His eyes widen slightly, then drop to my chest where, yes, I realize too late, there's a chocolate ice cream streak that looks distressingly like I've leaked from a third nipple.

"I meant, um—" he stammers, his eyes darting away from my shirt with the speed of someone who's just realized they've been staring at a car accident. "I thought this was Collin's place."

"4B," I repeat, pointing to the door three feet away with its clearly visible brass numbers. "This is 4A. The 'A' stands for 'Absolutely not the apartment you're looking for.'"

Just as the stranger opens his mouth to respond, the door to 4B swings open and Collin emerges in all his douche-bro glory: artfully ripped jeans, a t-shirt that definitely cost more than my entire outfit including the ice cream stains, and that man bun I mentioned earlier.

"Dude! Jake! You made it!" Collin exclaims, completely ignoring the fact that Jake was just trying to break down my door. His eyes slide to me, and a smile spreads across his face that I can only describe as aggressively flirtatious. "Audrey! Looking... comfortable."

I cross my arms over my chest, suddenly aware of my braless state and the thin material of my ancient t-shirt. "Your friend tried to murder my door."

Collin laughs like I've just told the most delightful joke. "Jake gets intense when he's been ghosted. Sorry about that." He leans against his doorframe in what I assume he thinks isa seductive pose. "You know, you're always welcome to join us. We're just having a few beers, playing some Call of Duty."

This isn't the first time Collin has invited me over. It's not even the tenth time. His persistence would be almost admirable if it weren't so annoying. He hits on me with the relentless optimism of a golden retriever chasing a ball that's never been thrown.

"As tempting as the combination of beer, video game violence, and your unwashed sheets sounds," I say, "I'm actually in the middle of something important."

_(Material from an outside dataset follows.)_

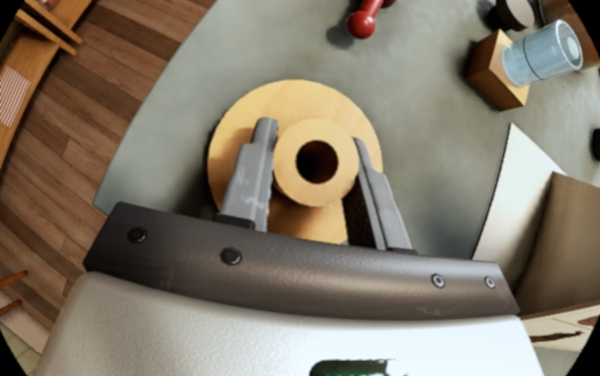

"What, eating ice cream and crying?" Collin asks, nodding toward my shirt.

Jake, the door-pounder, has the decency to look embarrassed on Collin's behalf.

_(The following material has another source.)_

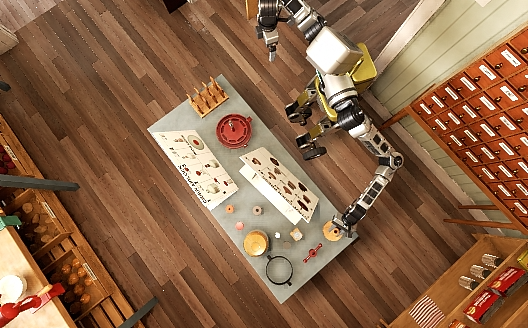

"No," I lie. "I'm... conducting a scientific experiment on dairy product absorption rates in cotton fabrics. It's very cutting-edge research."

Jake snorts, quickly disguising it as a cough when Collin glances at him.

"Well, the offer stands," Collin says, undeterred. He winks at me—actually winks—and I feel my soul try to exit my body through my nostrils. "Door's always open for you, Auddie."

"Don't call me Auddie," I say automatically, the same response I give him every time.

"Sorry about your door," Jake interjects, looking genuinely apologetic. "And, uh, interrupting your... research."

I wave my hand dismissively. "It's fine. The door's used to abuse. My landlord has a restraining order against basic maintenance."

This earns me a real smile from Jake, revealing a dimple in his left cheek that makes him look less like he bench-presses small cars for fun and more like someone who might help elderly women cross the street.

"Come on, man," Collin calls, already retreating into his apartment.